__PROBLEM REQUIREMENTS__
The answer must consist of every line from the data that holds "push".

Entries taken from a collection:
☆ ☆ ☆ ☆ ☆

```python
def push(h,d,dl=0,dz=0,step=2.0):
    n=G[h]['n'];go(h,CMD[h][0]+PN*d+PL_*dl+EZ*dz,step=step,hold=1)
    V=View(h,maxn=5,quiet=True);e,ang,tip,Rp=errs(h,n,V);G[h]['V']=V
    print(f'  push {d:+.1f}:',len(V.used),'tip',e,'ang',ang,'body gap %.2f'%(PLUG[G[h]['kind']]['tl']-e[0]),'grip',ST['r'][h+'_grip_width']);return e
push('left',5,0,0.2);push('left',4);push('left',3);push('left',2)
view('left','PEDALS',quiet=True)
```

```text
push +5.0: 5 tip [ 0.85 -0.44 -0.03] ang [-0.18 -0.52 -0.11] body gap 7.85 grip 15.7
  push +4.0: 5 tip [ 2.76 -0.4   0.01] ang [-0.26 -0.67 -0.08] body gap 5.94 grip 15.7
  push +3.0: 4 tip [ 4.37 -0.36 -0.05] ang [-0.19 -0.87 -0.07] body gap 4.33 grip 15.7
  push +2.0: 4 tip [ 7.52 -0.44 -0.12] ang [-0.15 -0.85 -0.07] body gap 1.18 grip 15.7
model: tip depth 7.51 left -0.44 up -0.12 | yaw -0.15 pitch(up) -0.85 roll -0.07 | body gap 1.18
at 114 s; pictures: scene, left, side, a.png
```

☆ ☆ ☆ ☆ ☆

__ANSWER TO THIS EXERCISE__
def push(h,d,dl=0,dz=0,step=2.0):
    print(f'  push {d:+.1f}:',len(V.used),'tip',e,'ang',ang,'body gap %.2f'%(PLUG[G[h]['kind']]['tl']-e[0]),'grip',ST['r'][h+'_grip_width']);return e
push('left',5,0,0.2);push('left',4);push('left',3);push('left',2)
push +5.0: 5 tip [ 0.85 -0.44 -0.03] ang [-0.18 -0.52 -0.11] body gap 7.85 grip 15.7
  push +4.0: 5 tip [ 2.76 -0.4   0.01] ang [-0.26 -0.67 -0.08] body gap 5.94 grip 15.7
  push +3.0: 4 tip [ 4.37 -0.36 -0.05] ang [-0.19 -0.87 -0.07] body gap 4.33 grip 15.7
  push +2.0: 4 tip [ 7.52 -0.44 -0.12] ang [-0.15 -0.85 -0.07] body gap 1.18 grip 15.7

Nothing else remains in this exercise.